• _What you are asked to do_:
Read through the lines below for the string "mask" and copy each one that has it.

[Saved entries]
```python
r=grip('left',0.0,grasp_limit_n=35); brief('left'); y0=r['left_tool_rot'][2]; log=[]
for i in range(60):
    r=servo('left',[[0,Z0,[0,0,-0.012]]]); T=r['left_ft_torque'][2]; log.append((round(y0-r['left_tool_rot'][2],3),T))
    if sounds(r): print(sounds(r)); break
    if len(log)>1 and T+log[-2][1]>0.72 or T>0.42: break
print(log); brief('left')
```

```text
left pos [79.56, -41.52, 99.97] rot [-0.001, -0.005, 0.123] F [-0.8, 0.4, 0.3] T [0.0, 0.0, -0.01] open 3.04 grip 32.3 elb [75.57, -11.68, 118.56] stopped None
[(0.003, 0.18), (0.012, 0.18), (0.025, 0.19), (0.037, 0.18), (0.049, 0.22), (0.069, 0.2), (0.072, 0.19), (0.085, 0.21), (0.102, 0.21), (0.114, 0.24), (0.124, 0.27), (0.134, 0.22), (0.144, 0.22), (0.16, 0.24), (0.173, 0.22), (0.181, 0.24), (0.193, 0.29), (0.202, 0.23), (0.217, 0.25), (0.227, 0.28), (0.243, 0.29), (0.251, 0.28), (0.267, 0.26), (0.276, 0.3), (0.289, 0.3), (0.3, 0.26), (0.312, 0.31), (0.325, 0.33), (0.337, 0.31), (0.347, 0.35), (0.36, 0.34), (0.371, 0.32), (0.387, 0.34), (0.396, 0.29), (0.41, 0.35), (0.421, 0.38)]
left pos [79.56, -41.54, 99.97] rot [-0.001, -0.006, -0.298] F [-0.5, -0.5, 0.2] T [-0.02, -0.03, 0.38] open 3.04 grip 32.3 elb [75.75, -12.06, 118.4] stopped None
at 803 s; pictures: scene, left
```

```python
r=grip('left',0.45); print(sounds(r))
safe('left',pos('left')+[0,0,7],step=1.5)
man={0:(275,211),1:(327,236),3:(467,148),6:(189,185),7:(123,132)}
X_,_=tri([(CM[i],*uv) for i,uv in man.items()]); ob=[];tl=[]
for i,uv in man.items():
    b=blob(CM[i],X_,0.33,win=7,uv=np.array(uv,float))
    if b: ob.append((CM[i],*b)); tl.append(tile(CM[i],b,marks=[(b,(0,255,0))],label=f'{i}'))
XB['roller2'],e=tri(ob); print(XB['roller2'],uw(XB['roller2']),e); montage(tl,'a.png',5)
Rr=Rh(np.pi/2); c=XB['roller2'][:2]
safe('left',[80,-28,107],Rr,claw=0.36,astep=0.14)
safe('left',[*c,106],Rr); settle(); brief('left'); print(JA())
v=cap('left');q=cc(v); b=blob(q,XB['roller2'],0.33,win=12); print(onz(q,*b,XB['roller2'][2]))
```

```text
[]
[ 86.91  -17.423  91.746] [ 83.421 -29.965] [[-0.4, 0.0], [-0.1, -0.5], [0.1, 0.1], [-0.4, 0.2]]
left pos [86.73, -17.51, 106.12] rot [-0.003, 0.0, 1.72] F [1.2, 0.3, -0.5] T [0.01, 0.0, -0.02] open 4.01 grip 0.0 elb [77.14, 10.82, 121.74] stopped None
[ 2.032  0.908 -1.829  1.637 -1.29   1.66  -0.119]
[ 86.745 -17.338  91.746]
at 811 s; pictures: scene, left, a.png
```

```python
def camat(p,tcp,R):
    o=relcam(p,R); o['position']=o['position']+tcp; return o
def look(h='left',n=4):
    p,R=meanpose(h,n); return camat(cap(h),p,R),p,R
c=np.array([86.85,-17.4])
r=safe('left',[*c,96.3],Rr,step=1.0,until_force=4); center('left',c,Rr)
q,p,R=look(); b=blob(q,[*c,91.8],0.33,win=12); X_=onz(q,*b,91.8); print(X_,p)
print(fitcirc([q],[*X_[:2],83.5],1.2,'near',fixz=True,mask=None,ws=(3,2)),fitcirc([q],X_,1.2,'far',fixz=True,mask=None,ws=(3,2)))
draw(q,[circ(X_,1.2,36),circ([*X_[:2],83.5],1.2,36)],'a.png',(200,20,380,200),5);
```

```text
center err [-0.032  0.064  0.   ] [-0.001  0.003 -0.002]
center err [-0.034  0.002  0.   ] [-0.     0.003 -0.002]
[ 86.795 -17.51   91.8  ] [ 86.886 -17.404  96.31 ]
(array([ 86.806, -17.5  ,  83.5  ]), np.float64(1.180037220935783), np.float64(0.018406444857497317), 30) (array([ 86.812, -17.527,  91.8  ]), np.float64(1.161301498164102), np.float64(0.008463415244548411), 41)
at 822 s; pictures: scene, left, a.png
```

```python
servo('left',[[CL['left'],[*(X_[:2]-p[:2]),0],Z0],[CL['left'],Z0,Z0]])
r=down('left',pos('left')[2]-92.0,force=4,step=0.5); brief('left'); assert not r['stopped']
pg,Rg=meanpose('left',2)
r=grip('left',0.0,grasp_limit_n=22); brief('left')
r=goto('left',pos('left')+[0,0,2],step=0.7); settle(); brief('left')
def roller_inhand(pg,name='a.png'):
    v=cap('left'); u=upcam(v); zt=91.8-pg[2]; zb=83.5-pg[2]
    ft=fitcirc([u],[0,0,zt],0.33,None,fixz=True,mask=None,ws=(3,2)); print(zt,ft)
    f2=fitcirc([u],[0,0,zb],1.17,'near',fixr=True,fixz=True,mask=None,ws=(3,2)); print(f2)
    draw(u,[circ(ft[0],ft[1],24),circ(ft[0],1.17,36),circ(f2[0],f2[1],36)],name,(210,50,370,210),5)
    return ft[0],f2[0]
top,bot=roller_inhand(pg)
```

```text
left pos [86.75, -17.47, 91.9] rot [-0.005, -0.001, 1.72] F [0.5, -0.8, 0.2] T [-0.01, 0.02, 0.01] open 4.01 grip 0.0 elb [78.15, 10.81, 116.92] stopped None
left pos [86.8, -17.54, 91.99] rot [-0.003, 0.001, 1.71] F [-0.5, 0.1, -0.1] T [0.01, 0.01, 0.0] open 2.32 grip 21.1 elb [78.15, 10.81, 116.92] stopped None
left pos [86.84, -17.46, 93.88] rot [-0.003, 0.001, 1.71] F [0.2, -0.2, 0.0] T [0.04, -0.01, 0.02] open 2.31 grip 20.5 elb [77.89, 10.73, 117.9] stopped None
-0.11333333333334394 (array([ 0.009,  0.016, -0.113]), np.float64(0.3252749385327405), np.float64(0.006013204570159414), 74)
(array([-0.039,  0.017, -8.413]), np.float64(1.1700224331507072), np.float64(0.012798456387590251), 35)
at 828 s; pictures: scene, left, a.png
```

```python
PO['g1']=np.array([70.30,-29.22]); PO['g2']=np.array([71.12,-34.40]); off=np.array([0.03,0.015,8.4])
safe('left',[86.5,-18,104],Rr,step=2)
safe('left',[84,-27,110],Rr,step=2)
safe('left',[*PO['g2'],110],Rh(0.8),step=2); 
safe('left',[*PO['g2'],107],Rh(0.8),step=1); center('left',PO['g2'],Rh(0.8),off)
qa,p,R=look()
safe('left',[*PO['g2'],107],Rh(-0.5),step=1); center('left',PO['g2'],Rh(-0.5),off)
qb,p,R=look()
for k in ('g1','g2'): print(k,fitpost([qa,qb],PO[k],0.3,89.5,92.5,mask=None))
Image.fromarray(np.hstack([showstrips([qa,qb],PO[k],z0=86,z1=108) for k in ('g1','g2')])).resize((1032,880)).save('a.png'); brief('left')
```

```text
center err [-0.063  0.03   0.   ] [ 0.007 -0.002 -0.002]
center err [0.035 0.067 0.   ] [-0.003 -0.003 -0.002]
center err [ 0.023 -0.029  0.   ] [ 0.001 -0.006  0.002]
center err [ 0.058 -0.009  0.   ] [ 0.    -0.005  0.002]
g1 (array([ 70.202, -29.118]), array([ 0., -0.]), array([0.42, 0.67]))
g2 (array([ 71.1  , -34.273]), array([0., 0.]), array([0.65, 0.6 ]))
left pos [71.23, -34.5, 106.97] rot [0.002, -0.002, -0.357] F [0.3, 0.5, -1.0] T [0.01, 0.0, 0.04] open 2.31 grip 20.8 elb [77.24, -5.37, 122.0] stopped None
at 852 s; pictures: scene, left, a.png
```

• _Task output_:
print(fitcirc([q],[*X_[:2],83.5],1.2,'near',fixz=True,mask=None,ws=(3,2)),fitcirc([q],X_,1.2,'far',fixz=True,mask=None,ws=(3,2)))
    ft=fitcirc([u],[0,0,zt],0.33,None,fixz=True,mask=None,ws=(3,2)); print(zt,ft)
    f2=fitcirc([u],[0,0,zb],1.17,'near',fixr=True,fixz=True,mask=None,ws=(3,2)); print(f2)
for k in ('g1','g2'): print(k,fitpost([qa,qb],PO[k],0.3,89.5,92.5,mask=None))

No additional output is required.